NBFC Weekly Digest – Edition 4

How NBFC
Business Model Works

Non-Banking Finance Companies (NBFCs) are giving tough competition to banks in India, especially public sector banks (PSBs), eating up their market share

– Divya Gupta (Market Analyst, MUDS Management Pvt Ltd)

Following events track the shift in inclination to NBFCs:-

  • December 2016: The bad loan woes of commercial banks have pushed the 11,682 registered NBFCs to be unexpected winners.
  • 2017: NBFC loans have grown at 16.6%, compared to 8.8% for the banking sector.
  • 2014-2017: Share of NBFCs in total loans is estimated to have increased from 21% to 44%, whereas, for public sector banks, it fell from 49% to 28%.

NBFC Weekly Digest

What makes NBFC business model so successful ?

  1. Surges in liquidity
  2. Regulatory arbitrage
  3. Crippled state of banks

Related – How to register a NBFC?

Let us now do an in-depth study on the Business Model of NBFCs by focusing on their plan and practices:-

#1: Aggressive & Inclusive Services

  • NBFCs have expanded their share rapidly, particularly in the number of loans disbursed—primarily driven by their aggressive push to expand and capture market share in certificate of deposits and gold.
  • Not only have they shown success in their traditional bastions (passenger and commercial vehicle finance) but they have also managed to build substantial assets under management in the personal loan and housing finance sector which have been the bread and butter for retail banks.
  • NBFCs have been game changers in certain areas like financial inclusion especially micro finance, affordable housing, second-hand vehicle finance, gold loans and infrastructure finance.
  • NBFCs are largely involved in serving those classes of borrowers who are generally excluded from the formal banking sector. Moreover, NBFCs also often take lead role in providing innovative financial services to MSMEs, most suitable to their business requirements.

#2: Simplicity & Flexibility

  • The characteristics of NBFC financial services include simpler processes and procedures in sanction and disbursement of credit; timely, friendly and flexible terms of repayment aligned to the unique features of its clientele, albeit at a higher cost.
  • However, large NBFCs have developed business models that allow them the flexibility to grow their retail book and deliver credit to retail customers at competitive and reasonable cost. They are retail focused, have distribution reach and defined credit models to understand risks better.

#3: Better Management

  • The success of NBFCs can be clearly attributed to their better product lines, lower cost, wider and effective reach, strong risk management capabilities to check and control bad debts, and better understanding of their customer segments. Strengthening of data analytics and information from credit bureaus helped NBFCs take a quick call on lending to self-employed and those working in informal sector.

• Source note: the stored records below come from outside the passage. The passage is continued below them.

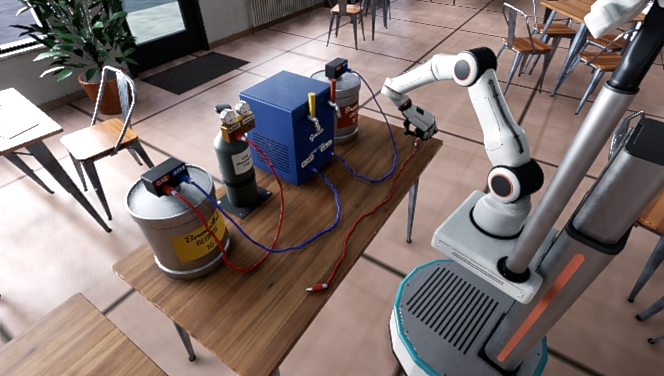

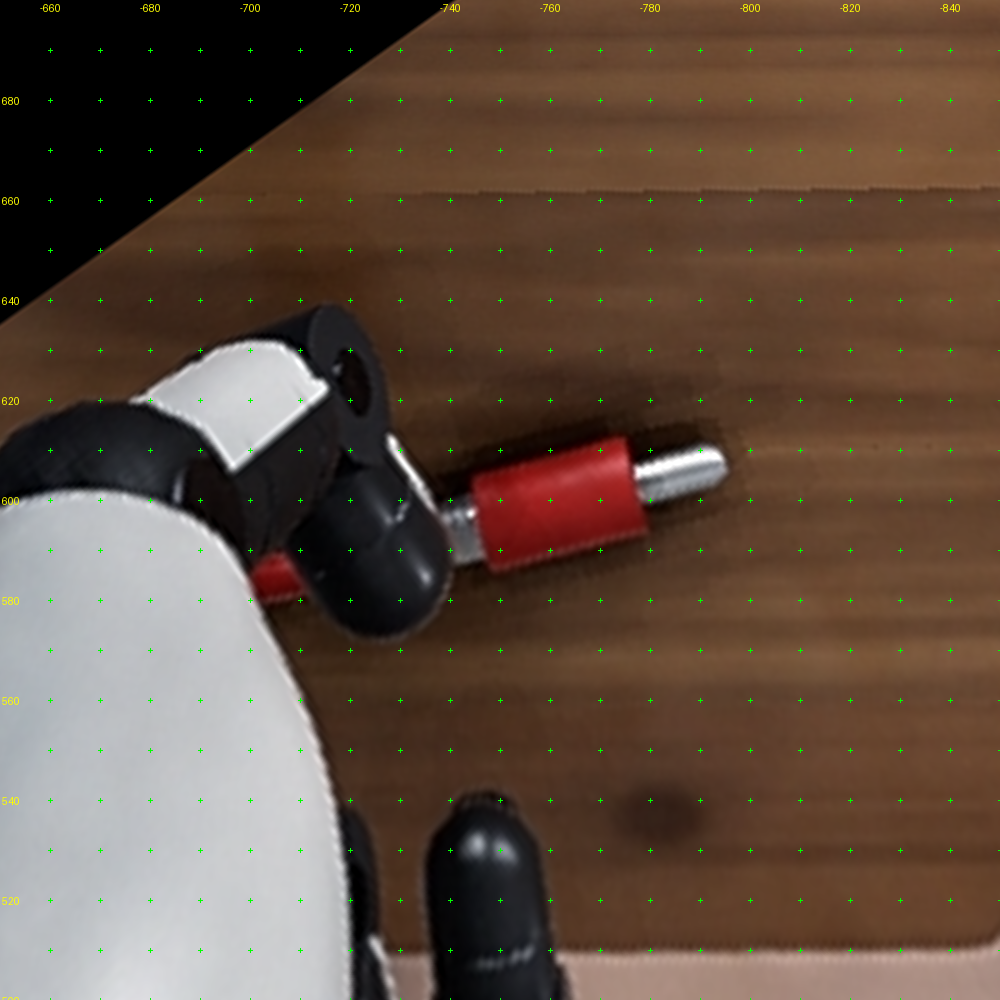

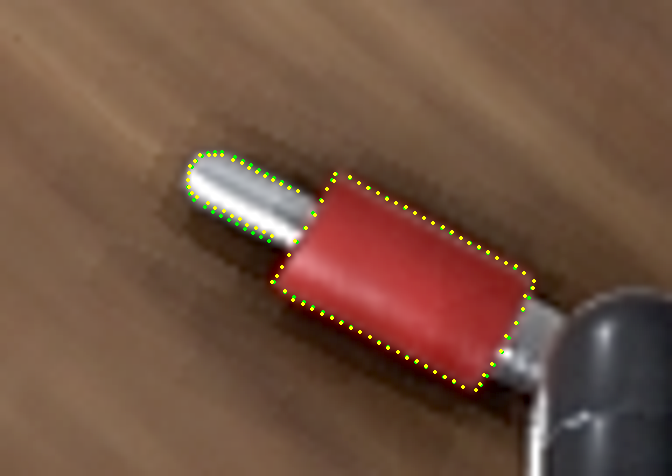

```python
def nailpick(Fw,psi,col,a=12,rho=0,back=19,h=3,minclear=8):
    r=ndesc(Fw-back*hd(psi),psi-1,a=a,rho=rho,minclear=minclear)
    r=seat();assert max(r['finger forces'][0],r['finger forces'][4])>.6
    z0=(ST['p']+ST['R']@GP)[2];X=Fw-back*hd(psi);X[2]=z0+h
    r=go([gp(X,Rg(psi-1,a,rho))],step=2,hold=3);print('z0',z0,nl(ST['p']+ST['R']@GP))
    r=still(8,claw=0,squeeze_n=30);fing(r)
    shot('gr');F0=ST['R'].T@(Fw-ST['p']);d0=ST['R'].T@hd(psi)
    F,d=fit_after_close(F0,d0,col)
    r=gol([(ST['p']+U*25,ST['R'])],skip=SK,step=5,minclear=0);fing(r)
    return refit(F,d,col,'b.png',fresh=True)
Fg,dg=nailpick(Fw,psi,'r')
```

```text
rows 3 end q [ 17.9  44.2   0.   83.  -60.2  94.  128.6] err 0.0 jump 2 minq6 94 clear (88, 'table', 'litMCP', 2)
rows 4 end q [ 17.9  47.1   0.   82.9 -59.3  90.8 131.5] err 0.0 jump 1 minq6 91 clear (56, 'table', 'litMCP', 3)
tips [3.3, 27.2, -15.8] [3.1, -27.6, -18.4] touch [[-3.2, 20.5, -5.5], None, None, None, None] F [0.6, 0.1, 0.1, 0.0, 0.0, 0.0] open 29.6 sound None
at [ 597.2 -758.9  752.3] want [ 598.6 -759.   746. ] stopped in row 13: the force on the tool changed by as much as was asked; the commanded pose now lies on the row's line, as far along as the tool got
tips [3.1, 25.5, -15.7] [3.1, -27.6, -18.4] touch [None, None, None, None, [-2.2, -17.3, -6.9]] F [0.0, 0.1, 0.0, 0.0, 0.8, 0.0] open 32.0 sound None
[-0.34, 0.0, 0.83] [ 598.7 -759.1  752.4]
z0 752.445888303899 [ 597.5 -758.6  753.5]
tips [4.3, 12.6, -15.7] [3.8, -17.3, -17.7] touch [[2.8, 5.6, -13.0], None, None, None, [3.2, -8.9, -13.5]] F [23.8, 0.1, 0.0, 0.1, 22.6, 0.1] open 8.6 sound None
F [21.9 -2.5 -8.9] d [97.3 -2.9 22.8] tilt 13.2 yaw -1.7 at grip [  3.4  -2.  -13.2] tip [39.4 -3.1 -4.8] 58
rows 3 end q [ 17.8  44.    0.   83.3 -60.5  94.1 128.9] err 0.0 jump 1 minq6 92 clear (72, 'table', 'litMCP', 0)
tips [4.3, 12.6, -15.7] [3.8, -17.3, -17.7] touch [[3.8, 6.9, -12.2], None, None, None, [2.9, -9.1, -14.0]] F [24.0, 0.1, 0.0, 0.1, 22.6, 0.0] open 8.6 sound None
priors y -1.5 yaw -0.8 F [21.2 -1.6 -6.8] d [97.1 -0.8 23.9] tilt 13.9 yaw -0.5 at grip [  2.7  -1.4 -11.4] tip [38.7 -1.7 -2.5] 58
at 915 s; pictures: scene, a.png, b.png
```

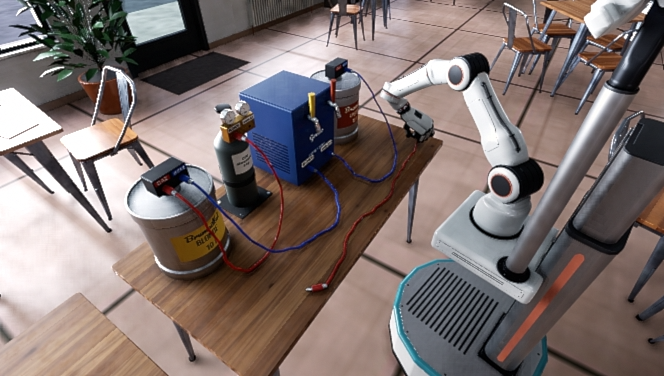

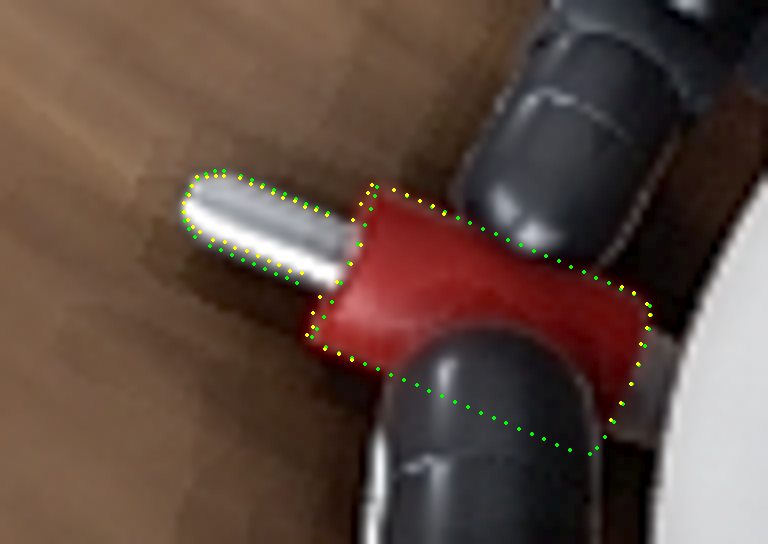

#4: Technology & Innovation

  • NBFCs have invested a lot in technology that brings down the operating cost. With the rising innovation and growth in the sector, newer business models of NBFCs such as ‘account aggregators’ and ‘peer to peer lending platforms’ (“P2P Lending”) are catching pace.
  • ‘Account Aggregator’ is a form of NBFC engaged in collecting and providing information on a customer’s financial assets, in a consolidated, organised and retrievable manner.
  • ‘P2P Lending’ is a form of crowd-funding which uses an online platform to match lenders with borrowers to provide unsecured loans. RBI notified P2P Lending platforms as NBFCs on 24 August 2017, and recently issued the Master Directions to regulate the P2P Lending platforms.

rbi

What is the Conclusion ?

While NBFCs are doing well, they must challenge the status quo in their business and find funds to invest into operating models with the potential to disrupt the industry, said a study jointly conducted by ASSOCHAM and PwC.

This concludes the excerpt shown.